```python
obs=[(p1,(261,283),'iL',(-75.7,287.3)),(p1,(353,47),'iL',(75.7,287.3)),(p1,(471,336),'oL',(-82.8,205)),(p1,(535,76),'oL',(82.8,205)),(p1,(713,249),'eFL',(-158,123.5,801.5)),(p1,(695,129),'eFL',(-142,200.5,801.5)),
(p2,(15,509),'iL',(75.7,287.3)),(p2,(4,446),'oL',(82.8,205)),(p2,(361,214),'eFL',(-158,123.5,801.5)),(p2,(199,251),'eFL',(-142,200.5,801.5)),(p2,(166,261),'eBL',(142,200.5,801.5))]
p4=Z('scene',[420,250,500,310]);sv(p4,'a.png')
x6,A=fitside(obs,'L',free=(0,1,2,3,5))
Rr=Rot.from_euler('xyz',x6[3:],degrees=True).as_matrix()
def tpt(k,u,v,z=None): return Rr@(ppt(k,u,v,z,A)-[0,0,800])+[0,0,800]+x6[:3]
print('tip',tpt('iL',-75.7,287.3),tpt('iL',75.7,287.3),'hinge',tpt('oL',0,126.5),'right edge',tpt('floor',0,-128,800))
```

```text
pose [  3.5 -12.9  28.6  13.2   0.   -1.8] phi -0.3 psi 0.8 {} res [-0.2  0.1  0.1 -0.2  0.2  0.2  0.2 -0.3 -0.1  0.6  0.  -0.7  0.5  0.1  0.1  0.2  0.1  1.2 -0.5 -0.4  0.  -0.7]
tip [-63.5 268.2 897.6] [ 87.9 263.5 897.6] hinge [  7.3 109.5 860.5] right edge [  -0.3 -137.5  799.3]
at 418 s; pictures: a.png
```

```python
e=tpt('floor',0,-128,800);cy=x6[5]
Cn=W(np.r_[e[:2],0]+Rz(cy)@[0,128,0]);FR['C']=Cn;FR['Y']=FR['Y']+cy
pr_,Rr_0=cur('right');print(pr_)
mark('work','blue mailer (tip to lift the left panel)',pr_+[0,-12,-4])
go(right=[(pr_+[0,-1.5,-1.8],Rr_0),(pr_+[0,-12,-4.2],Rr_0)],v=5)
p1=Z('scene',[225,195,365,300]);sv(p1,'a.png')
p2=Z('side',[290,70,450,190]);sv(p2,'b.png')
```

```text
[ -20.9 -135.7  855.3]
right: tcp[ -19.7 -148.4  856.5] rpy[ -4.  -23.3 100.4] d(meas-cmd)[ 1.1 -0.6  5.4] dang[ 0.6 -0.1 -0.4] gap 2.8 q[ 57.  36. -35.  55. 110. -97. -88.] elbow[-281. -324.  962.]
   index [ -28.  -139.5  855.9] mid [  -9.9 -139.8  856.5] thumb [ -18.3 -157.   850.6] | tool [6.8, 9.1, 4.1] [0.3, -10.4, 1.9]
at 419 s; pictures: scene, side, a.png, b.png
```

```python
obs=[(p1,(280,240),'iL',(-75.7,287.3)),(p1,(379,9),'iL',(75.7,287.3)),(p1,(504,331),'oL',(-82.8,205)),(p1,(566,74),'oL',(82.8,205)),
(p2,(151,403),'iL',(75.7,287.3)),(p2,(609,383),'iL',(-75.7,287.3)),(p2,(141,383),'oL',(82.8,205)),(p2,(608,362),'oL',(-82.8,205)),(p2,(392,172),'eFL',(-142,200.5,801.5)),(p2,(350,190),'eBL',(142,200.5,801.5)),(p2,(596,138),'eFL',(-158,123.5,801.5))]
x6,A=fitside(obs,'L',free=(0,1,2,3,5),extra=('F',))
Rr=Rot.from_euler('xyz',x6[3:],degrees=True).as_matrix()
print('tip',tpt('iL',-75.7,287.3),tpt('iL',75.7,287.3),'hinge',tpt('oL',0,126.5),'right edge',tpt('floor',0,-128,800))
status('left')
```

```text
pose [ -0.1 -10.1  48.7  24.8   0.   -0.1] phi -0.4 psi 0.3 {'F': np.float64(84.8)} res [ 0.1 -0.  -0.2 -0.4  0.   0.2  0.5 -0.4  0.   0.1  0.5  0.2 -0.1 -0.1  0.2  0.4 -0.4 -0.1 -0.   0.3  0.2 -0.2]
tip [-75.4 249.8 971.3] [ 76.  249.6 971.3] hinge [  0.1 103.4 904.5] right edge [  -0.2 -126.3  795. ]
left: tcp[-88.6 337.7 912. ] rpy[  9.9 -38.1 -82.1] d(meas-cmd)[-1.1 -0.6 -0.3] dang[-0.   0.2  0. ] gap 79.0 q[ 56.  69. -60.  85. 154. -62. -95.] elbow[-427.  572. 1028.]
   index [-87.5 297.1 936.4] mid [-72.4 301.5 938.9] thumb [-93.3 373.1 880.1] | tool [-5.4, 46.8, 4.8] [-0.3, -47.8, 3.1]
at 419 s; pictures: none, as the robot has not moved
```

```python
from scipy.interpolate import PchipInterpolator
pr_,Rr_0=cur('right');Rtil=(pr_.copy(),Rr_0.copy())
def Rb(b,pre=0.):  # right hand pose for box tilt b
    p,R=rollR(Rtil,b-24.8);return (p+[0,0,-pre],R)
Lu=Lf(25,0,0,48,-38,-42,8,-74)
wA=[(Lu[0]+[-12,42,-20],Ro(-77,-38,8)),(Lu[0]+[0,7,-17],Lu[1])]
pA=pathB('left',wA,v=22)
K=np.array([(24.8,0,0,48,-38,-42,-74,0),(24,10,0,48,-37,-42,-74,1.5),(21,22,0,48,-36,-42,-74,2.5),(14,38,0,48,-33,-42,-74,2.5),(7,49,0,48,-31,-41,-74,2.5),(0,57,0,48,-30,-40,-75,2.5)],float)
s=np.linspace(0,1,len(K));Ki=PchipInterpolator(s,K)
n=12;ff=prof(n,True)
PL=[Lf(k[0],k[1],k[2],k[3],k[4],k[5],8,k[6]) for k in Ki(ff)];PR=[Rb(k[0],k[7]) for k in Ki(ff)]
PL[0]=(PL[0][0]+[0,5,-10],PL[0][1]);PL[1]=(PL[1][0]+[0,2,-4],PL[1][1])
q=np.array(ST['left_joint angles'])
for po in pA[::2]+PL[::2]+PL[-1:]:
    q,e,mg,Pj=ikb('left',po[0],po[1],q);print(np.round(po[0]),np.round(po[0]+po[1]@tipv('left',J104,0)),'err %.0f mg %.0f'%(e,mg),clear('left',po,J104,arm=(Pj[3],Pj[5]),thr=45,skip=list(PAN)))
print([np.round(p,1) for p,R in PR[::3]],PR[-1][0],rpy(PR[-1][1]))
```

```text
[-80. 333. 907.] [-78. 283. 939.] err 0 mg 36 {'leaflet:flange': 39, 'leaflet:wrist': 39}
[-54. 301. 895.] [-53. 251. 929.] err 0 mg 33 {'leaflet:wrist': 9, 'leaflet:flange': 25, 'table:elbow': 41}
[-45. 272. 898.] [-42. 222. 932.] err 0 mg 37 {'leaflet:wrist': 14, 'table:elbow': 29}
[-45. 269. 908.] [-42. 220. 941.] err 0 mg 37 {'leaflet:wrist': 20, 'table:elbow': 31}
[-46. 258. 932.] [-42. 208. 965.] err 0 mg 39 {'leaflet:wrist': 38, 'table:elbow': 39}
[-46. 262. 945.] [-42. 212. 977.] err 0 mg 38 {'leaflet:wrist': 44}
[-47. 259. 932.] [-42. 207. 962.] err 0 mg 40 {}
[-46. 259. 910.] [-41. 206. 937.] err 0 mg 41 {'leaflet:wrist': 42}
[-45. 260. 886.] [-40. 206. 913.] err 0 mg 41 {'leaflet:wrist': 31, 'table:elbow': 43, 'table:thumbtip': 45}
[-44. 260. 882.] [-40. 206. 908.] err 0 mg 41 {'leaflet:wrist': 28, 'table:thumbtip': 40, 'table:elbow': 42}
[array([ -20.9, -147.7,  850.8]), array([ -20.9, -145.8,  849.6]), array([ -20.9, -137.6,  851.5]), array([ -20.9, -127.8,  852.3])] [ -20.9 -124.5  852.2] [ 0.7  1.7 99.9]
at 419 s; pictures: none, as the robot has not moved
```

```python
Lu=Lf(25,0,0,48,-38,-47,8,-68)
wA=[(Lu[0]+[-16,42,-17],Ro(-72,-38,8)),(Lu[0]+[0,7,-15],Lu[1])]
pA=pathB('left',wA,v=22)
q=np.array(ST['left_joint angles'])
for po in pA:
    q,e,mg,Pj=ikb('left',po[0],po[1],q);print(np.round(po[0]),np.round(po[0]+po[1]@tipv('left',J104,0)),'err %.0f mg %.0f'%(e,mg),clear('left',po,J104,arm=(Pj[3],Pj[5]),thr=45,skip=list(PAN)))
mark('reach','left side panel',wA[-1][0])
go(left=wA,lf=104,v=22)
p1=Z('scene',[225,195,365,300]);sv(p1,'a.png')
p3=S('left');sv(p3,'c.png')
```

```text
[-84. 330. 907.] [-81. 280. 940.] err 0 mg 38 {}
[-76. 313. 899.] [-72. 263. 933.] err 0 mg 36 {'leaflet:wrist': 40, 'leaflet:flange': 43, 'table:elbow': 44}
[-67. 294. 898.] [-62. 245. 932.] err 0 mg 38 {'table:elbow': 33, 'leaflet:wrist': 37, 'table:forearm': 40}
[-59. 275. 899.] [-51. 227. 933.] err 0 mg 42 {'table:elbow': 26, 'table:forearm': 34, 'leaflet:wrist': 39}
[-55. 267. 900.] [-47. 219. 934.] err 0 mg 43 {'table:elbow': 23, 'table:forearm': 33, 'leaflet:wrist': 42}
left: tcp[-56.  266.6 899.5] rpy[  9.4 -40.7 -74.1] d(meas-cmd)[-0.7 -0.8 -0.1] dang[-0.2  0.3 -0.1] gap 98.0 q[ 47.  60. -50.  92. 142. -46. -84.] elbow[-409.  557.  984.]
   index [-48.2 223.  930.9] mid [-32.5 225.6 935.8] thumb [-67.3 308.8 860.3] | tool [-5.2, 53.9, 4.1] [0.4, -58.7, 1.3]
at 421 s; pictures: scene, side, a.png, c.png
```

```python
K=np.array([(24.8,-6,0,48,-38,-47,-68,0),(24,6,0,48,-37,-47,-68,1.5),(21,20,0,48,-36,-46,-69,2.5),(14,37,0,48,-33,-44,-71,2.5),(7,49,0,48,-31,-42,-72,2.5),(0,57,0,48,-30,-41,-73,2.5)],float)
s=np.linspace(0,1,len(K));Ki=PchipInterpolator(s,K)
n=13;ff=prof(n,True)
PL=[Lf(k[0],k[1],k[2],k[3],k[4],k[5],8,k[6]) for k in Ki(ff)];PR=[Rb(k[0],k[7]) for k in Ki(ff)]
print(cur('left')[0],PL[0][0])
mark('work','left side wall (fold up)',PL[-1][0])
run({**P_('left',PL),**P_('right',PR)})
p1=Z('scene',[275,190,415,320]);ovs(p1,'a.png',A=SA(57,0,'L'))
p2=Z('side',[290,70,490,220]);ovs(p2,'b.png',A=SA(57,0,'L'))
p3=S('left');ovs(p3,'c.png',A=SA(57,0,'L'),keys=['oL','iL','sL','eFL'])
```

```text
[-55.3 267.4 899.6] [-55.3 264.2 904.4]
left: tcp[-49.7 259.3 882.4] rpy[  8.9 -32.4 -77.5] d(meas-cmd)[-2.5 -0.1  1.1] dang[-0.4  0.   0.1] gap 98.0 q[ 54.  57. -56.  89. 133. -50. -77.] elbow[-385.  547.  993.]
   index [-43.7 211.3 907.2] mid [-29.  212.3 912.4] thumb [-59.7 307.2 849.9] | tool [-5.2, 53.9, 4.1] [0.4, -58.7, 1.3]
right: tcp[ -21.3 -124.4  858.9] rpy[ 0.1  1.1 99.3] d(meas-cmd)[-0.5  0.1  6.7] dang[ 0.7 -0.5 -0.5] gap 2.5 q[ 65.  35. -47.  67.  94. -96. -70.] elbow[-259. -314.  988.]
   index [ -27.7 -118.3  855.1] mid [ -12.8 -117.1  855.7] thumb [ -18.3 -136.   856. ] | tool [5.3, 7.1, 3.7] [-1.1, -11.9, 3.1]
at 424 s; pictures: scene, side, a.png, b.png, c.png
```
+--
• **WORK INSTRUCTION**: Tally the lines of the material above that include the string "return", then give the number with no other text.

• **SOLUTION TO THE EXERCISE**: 2